CreedFeed Community |
As the moon shatters
Yeah so this piece=me+tenminutes+write it down no matter how nonsensical it is. Turned out well, or at least I think so.
The questions are all the same Different words are used Rhyming is gone, harmony out A large mess of contradicting noise Animal voices screeching In the area off-limits Time again, time again No one left to listen But then: One understands what I say One doesn’t turn around Looks in my eyes, looks at my face Doesn’t hide the verum-i* You give me a reason to write Behind is a life that was written for me A reflection of what I wanted to be I never thought you could even exist Hit me like water on rocks A melting pot of all that is good Nothing left to question When my mind is next to yours Arm around the shoulders Or thought provoking words Juxtaposition of two ideas A way of life... which just works out Hearkening back to days ago Years it might as well be Reminiscing as the moon shatters A little is left for you and I Freedom to say it, even if I can’t play it With anything resembling a key A to Z, or A to G, pick your poison Or pick me *latin word for truth. Not sure why I threw the latin in there. Just seemed to fit. |
cool that was latin i love you smart ones at the feed outstanding loved the entire thing A to Z was awsome to throw in too interesting :)
|
Great lyrics, uncertain!
Like specially that part: You give me a reason to write Behind is a life that was written for me A reflection of what I wanted to be I never thought you could even exist Hit me like water on rocks A melting pot of all that is good Nothing left to question When my mind is next to yours ;) |
a melting pot of all thats good nothing left to question when my mind is next to yours... thats the part i liked as well :)
|
Meh. I just can't get into it.
It seems to be just words. I see no feeling behind it. Sorry. |
seems like more of a poem to me too...nice work though.
|
It is a poem. I think it is one of my best. I manage to avoid cliches and stupid rhymes. I also keep a theme throughout but is not to blunt and obvious. I think I finally got a couple of decent metaphors into this one.
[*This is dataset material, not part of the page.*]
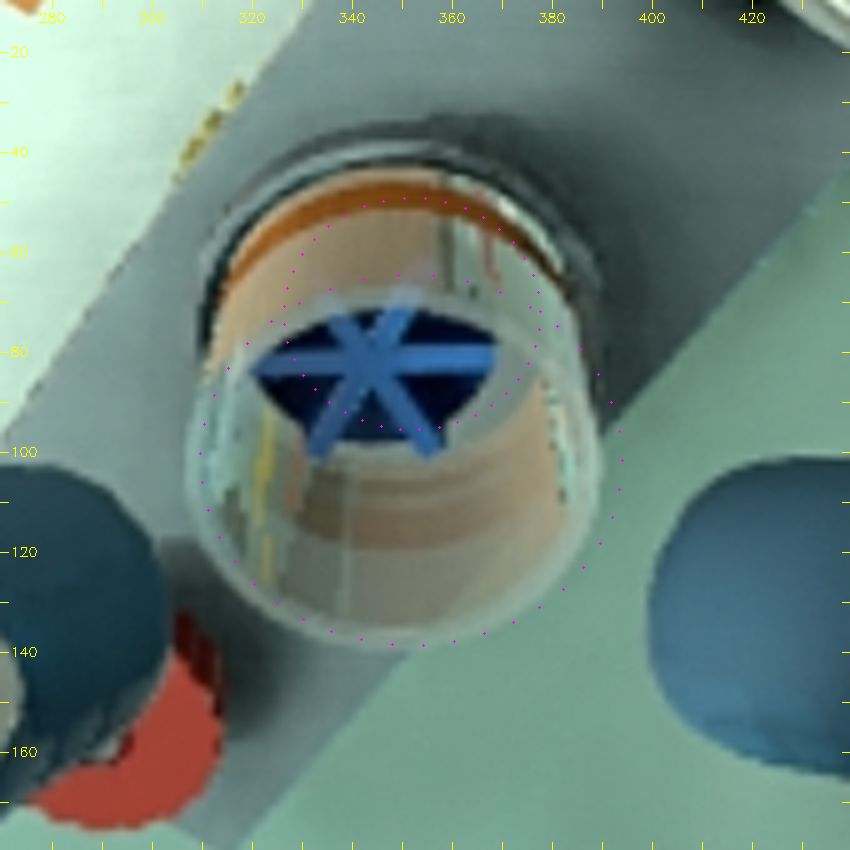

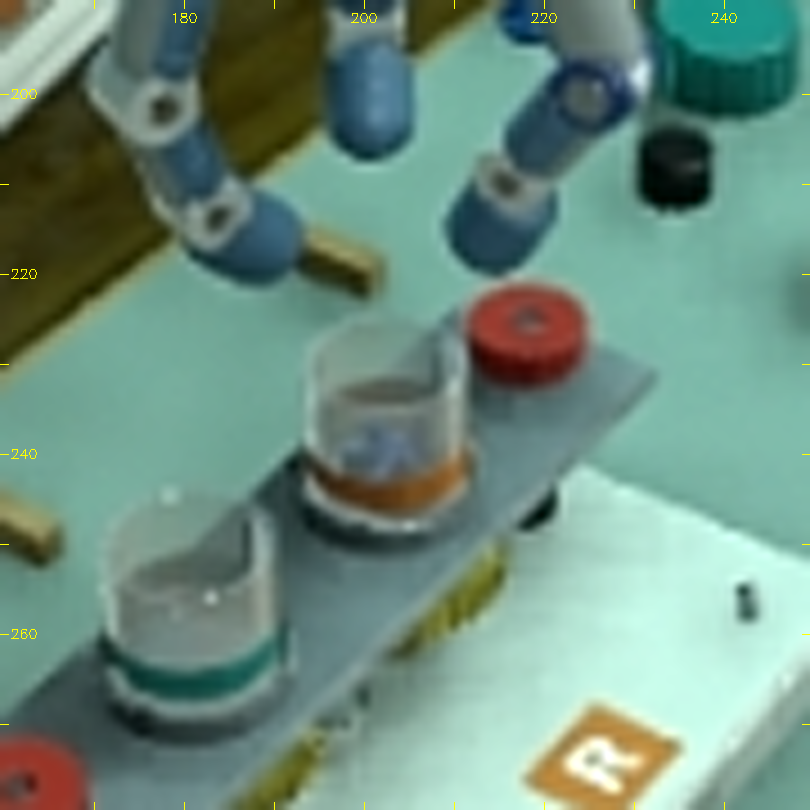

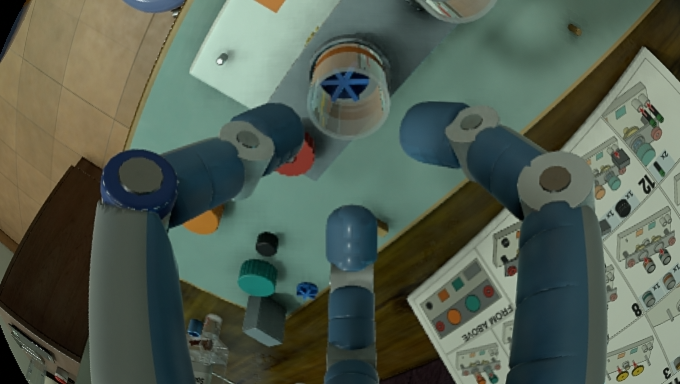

Dang writing good poems/songs is hard... |
Quote:
|
Quote:
|
i liked this one better than the last one you posted :)
|
This one is better. lol
|
Quote:
ah, my bad..i thought you had said it was a song. and yes, writing good poems/songs is hard. |
All times are GMT -4. The time now is 11:43 AM. |
Powered by vBulletin Version 3.5.2
Copyright ©2000 - 2024, Jelsoft Enterprises Ltd.
Copyright © 2004 Steve Caponetto. All Rights Reserved.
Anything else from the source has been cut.